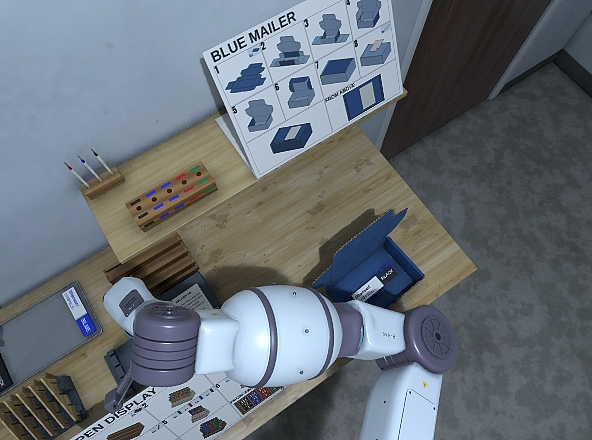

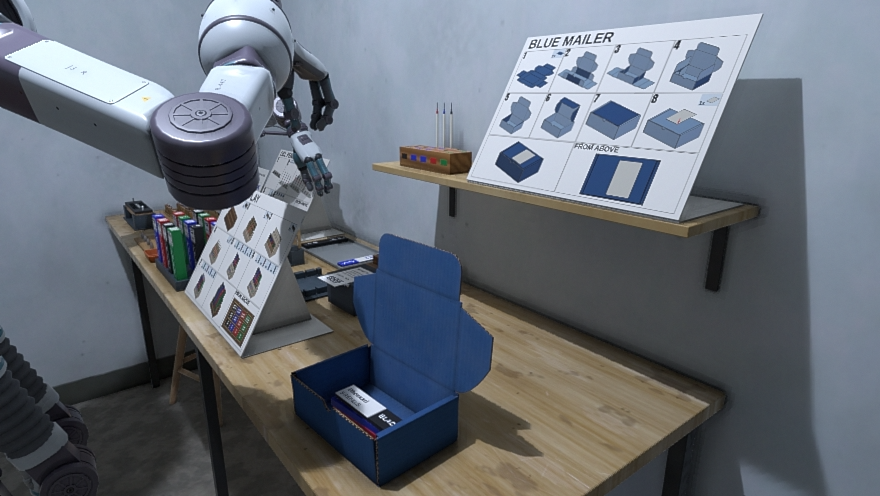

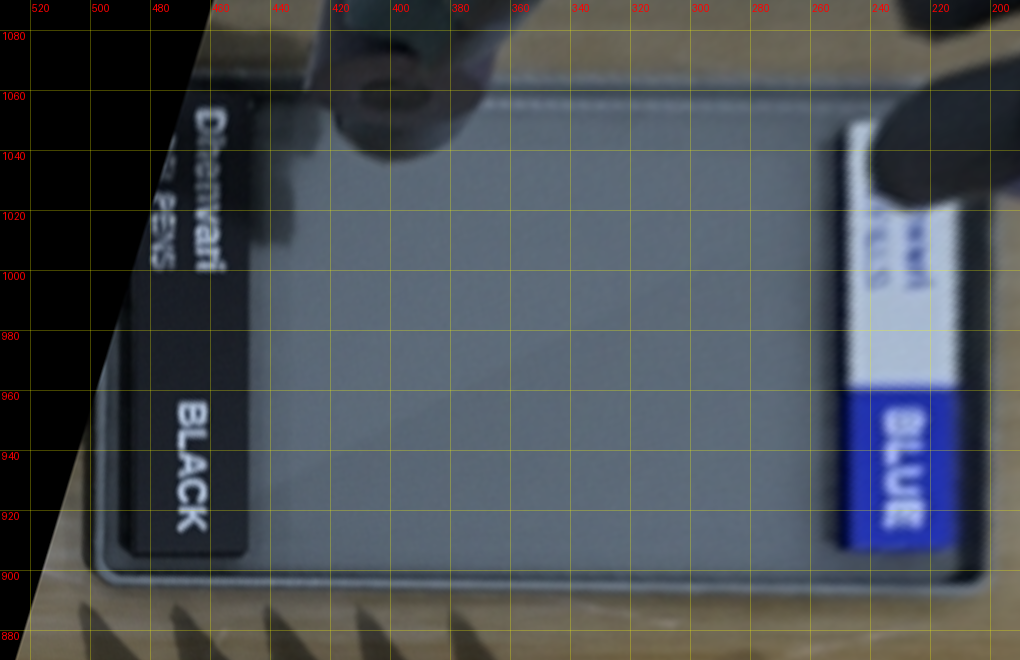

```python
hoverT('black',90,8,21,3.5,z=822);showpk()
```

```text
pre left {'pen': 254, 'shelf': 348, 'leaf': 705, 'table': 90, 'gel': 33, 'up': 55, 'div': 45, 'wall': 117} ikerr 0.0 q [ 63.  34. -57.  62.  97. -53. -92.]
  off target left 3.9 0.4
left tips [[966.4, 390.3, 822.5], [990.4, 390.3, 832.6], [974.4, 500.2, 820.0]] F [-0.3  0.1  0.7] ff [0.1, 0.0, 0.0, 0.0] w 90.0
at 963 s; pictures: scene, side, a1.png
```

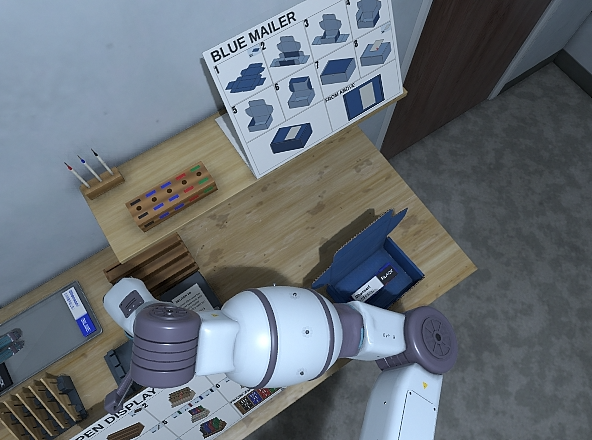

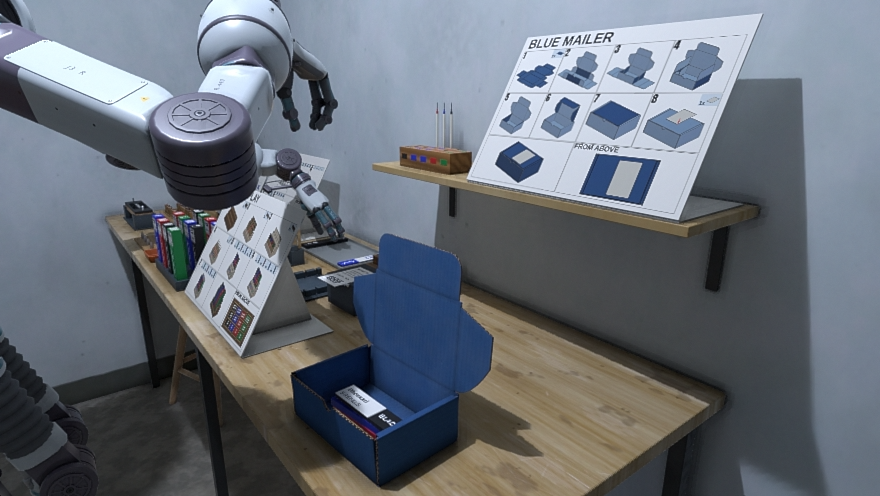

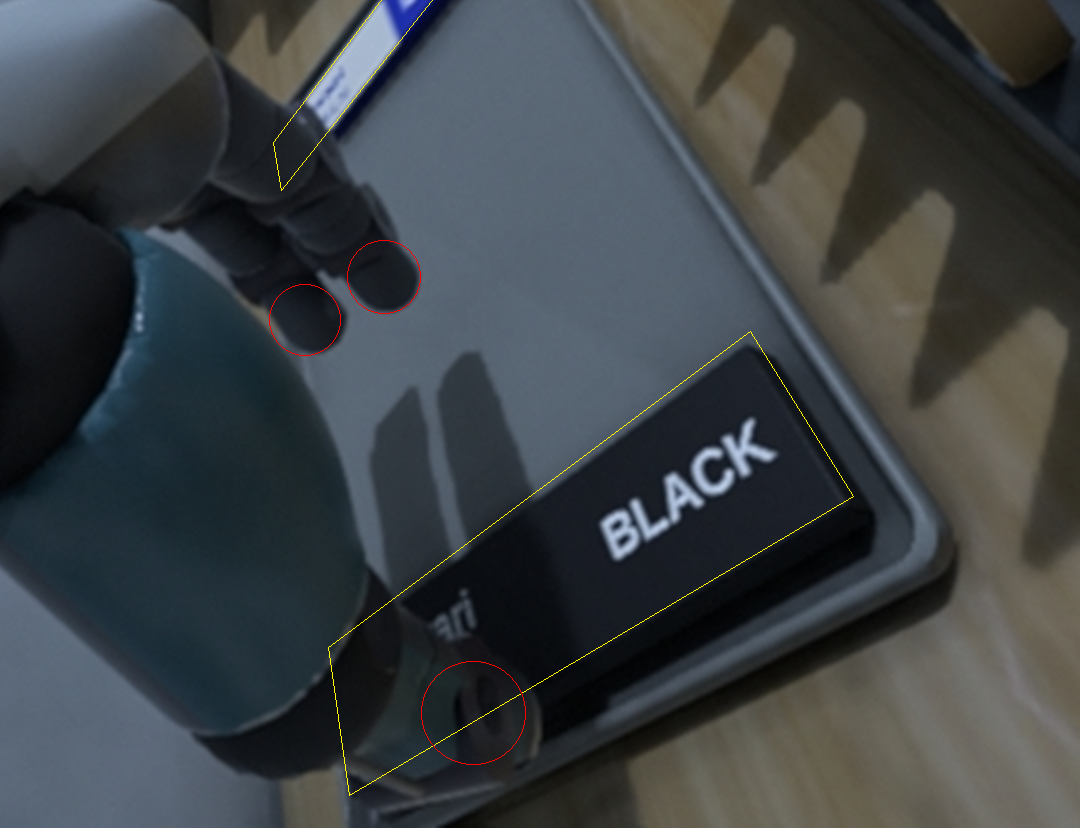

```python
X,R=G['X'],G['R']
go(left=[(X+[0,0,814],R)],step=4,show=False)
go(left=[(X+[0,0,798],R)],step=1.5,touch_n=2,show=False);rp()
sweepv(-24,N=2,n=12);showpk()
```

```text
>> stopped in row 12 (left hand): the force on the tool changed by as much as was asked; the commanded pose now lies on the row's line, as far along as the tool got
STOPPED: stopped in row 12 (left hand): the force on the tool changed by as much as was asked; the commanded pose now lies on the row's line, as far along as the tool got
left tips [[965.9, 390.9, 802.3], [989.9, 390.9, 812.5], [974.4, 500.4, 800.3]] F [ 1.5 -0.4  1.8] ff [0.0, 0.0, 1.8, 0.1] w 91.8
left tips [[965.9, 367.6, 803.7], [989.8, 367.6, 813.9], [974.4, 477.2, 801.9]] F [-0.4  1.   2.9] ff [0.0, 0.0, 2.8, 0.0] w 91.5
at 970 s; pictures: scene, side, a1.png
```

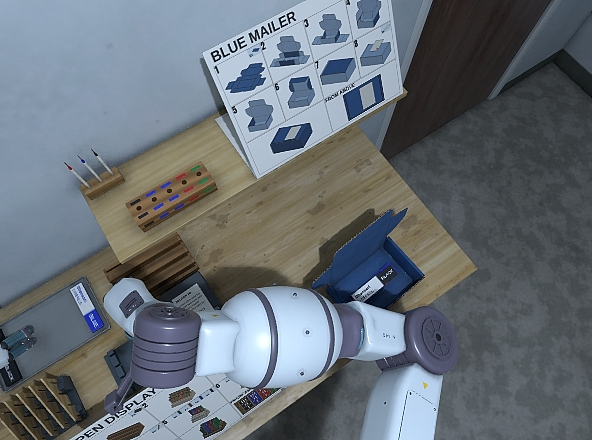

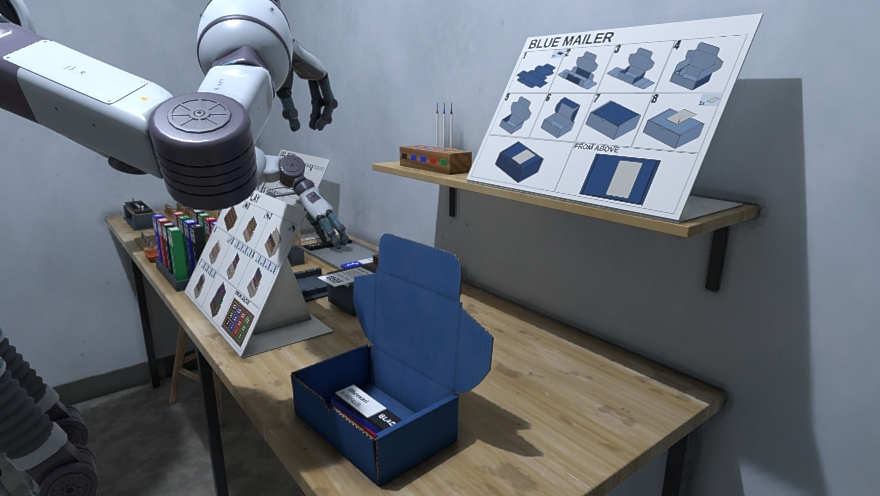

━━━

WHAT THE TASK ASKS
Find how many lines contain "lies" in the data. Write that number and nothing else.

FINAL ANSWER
2